The genitofemoral nerve or its branches (genital or femoral branches) can be entrapped anywhere throughout its course. Direct nerve injury occurs most commonly as a complication of lower abdominal surgery.
Anatomy
The genitofemoral nerve arises from the L1 and L2 ventral primary rami, which fuse in the psoas muscle. The nerve then pierces the anterior surface of the psoas major muscle at the level of L3-4 and descends on the fascial surface of the psoas major muscle past the ureter. It then splits into the genital and femoral branches near the inguinal ligament.
The genital branch continues along the psoas major to the deep inguinal ring and enters the inguinal canal. It supplies the cremaster muscle, spermatic cord, scrotum, and adjacent thigh in males. In females, it travels with the round ligament of the uterus and provides cutaneous sensation to the labia majora and adjacent thigh.

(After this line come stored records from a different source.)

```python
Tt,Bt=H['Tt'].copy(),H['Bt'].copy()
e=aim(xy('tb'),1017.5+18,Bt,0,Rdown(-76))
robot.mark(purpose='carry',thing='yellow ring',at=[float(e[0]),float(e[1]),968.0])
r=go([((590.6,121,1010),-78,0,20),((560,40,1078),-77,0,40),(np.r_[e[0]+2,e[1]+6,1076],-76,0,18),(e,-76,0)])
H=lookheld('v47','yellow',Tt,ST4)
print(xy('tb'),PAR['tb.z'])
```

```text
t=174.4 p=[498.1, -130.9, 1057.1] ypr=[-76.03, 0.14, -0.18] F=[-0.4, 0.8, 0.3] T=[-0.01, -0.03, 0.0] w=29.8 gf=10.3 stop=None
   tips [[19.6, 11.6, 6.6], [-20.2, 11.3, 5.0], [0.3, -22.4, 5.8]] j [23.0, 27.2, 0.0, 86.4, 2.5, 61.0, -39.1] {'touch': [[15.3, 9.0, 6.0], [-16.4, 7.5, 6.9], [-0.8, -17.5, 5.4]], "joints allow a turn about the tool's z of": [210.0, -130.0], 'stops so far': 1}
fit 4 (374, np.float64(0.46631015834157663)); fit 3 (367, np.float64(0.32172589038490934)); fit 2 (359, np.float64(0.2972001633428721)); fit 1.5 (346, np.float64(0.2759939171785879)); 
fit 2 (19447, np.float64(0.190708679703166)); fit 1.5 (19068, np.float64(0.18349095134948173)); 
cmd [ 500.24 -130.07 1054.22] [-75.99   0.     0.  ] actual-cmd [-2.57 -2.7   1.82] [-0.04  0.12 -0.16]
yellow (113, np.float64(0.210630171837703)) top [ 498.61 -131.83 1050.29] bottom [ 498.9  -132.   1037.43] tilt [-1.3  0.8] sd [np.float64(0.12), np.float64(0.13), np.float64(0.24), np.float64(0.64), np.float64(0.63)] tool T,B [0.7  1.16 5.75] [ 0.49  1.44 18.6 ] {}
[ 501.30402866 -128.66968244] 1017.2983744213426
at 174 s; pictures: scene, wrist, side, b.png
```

The femoral branch lies lateral to the genital on the psoas major and travels lateral to the femoral artery and posterior to the inguinal ligament to enter the proximal thigh. There, it pierces the sartorius muscle distal to the inguinal ligament and supplies the proximal portion of the thigh about the femoral triangle just lateral to the skin that is innervated by the ilioinguinal nerve.
Aetiology
Direct nerve injury may result from hernia repair, appendectomy, biopsies, and cesarean delivery. Indirect injury may also result from trauma to the posterior abdominal wall e.g. pregnancy, retroperitoneal hematoma. Fortunately, injury to this nerve is rare, even with open herniorrhaphy.
Symptoms
Injury to the femoral branch causes hypoesthesia over the anterior thigh below the inguinal ligament, which is how it is distinguished from the iliohypogastric and ilioinguinal nerve. Groin pain is a common presentation of neuralgia from nerve injury or entrapment. The pain may be worse with internal or external rotation of the hip, prolonged walking, or even with light touch. Differential diagnoses include injury to the ilioinguinal nerve as well as L1-2 radiculopathies. Some anatomic overlap may exist with the supply of the ilioinguinal and genitofemoral nerves, which makes the diagnosis somewhat difficult to establish.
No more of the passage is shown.